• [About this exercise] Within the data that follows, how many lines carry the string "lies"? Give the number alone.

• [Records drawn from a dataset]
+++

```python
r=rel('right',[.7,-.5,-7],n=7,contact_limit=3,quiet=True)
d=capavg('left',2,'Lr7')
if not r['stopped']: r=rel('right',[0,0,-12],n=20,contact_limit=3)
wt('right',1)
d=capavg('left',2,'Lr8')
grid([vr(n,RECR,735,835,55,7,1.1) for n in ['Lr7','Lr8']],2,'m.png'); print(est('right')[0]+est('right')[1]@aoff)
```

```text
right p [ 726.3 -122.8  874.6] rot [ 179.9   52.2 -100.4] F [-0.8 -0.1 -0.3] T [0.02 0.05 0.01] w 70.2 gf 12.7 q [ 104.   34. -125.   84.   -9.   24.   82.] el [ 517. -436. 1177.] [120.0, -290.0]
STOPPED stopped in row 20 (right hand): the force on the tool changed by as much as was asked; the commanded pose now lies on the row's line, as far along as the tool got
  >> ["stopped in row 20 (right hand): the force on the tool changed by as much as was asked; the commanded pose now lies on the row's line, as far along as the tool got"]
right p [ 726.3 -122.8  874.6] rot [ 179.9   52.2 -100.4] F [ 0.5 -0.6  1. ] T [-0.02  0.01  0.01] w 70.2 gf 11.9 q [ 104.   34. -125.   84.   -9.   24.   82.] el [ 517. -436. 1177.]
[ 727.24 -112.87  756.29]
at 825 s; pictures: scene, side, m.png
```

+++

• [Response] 2